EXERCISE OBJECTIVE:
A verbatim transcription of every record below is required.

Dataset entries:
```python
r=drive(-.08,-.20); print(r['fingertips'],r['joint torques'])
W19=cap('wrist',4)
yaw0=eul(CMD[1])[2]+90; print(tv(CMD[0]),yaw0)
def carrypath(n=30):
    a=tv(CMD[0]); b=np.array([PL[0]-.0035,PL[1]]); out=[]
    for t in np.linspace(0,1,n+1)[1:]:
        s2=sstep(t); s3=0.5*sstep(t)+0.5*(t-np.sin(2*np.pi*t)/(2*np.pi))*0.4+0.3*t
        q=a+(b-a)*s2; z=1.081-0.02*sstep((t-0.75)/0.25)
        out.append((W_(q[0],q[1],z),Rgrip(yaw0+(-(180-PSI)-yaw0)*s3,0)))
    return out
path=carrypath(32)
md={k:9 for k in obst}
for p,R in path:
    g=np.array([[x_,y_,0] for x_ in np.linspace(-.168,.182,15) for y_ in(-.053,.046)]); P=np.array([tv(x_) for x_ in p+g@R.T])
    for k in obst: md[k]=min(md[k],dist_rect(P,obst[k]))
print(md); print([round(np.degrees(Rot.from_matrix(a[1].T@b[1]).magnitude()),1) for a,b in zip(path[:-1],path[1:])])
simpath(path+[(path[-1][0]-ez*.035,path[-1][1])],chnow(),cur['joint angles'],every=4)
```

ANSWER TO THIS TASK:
```python
r=drive(-.08,-.20); print(r['fingertips'],r['joint torques'])
W19=cap('wrist',4)
yaw0=eul(CMD[1])[2]+90; print(tv(CMD[0]),yaw0)
def carrypath(n=30):
    a=tv(CMD[0]); b=np.array([PL[0]-.0035,PL[1]]); out=[]
    for t in np.linspace(0,1,n+1)[1:]:
        s2=sstep(t); s3=0.5*sstep(t)+0.5*(t-np.sin(2*np.pi*t)/(2*np.pi))*0.4+0.3*t
        q=a+(b-a)*s2; z=1.081-0.02*sstep((t-0.75)/0.25)
        out.append((W_(q[0],q[1],z),Rgrip(yaw0+(-(180-PSI)-yaw0)*s3,0)))
    return out
path=carrypath(32)
md={k:9 for k in obst}
for p,R in path:
    g=np.array([[x_,y_,0] for x_ in np.linspace(-.168,.182,15) for y_ in(-.053,.046)]); P=np.array([tv(x_) for x_ in p+g@R.T])
    for k in obst: md[k]=min(md[k],dist_rect(P,obst[k]))
print(md); print([round(np.degrees(Rot.from_matrix(a[1].T@b[1]).magnitude()),1) for a,b in zip(path[:-1],path[1:])])
simpath(path+[(path[-1][0]-ez*.035,path[-1][1])],chnow(),cur['joint angles'],every=4)
```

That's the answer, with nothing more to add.